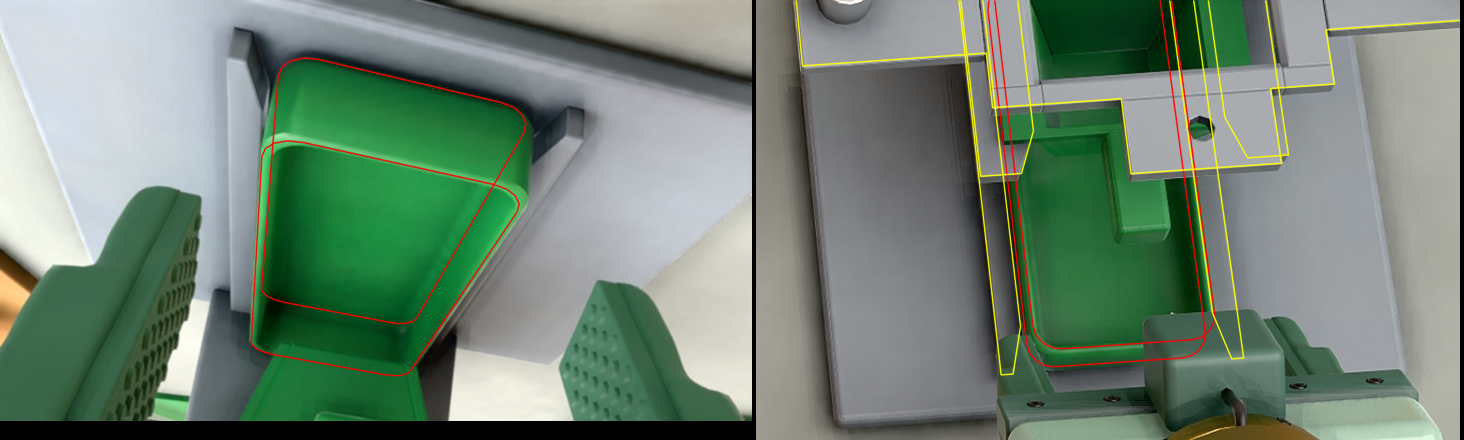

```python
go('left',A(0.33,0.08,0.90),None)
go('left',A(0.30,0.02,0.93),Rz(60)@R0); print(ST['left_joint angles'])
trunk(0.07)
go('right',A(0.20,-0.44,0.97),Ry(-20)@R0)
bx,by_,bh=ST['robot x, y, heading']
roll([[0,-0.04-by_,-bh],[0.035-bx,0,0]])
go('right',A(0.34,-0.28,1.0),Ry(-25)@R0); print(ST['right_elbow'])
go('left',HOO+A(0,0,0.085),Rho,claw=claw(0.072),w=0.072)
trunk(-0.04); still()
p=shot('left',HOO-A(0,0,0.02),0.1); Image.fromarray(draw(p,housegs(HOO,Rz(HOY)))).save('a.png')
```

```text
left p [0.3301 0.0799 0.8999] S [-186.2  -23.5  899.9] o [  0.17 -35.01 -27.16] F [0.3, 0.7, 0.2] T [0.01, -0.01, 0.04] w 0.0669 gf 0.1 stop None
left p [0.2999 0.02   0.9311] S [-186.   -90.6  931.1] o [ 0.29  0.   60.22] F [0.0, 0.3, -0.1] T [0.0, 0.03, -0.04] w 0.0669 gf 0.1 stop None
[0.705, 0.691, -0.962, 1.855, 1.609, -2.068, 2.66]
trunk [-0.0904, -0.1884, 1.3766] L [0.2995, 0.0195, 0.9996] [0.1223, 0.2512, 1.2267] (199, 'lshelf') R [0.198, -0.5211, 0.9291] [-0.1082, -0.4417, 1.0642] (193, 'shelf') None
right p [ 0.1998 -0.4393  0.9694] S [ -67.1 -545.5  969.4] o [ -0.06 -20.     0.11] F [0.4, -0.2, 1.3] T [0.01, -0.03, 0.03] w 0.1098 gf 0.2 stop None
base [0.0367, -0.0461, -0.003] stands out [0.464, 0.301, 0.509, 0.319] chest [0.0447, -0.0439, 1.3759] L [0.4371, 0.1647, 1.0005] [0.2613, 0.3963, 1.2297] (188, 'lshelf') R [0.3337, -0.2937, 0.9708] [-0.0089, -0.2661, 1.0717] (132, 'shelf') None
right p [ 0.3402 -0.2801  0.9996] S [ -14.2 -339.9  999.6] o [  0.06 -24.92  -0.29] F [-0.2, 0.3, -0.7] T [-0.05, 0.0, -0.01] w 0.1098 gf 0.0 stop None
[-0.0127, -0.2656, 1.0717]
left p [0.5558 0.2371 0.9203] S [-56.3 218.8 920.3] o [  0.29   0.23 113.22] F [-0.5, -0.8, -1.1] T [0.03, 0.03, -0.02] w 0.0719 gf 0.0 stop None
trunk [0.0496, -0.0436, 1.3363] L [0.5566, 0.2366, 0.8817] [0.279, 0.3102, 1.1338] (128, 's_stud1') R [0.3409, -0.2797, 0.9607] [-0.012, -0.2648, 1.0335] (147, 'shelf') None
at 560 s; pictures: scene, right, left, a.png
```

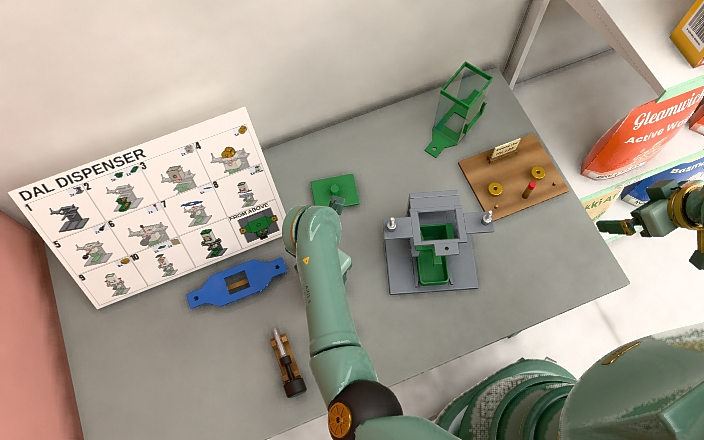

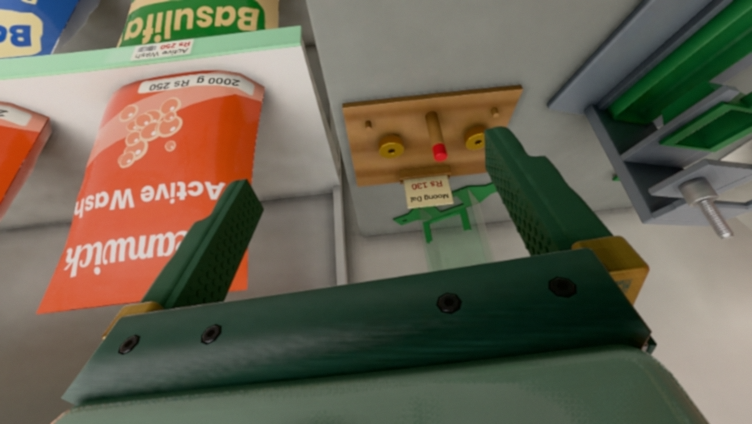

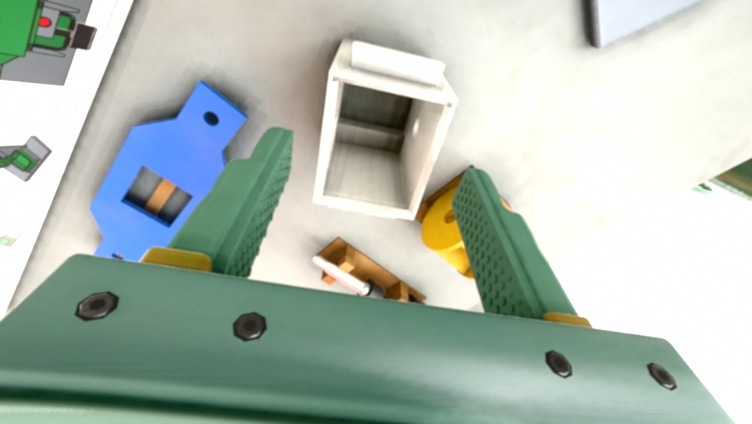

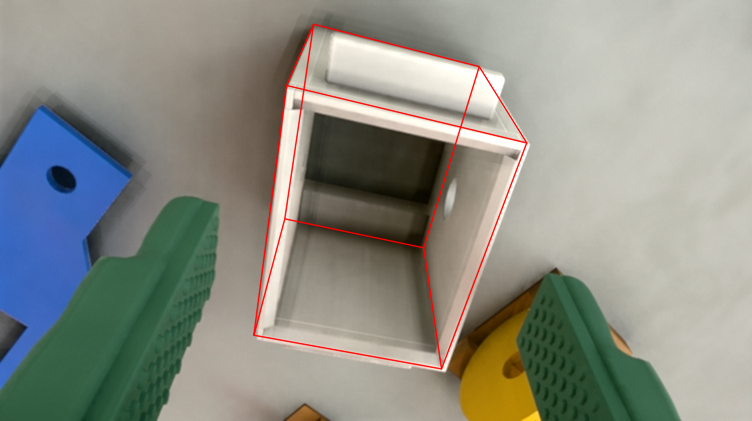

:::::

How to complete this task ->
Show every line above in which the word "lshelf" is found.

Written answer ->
trunk [-0.0904, -0.1884, 1.3766] L [0.2995, 0.0195, 0.9996] [0.1223, 0.2512, 1.2267] (199, 'lshelf') R [0.198, -0.5211, 0.9291] [-0.1082, -0.4417, 1.0642] (193, 'shelf') None
base [0.0367, -0.0461, -0.003] stands out [0.464, 0.301, 0.509, 0.319] chest [0.0447, -0.0439, 1.3759] L [0.4371, 0.1647, 1.0005] [0.2613, 0.3963, 1.2297] (188, 'lshelf') R [0.3337, -0.2937, 0.9708] [-0.0089, -0.2661, 1.0717] (132, 'shelf') None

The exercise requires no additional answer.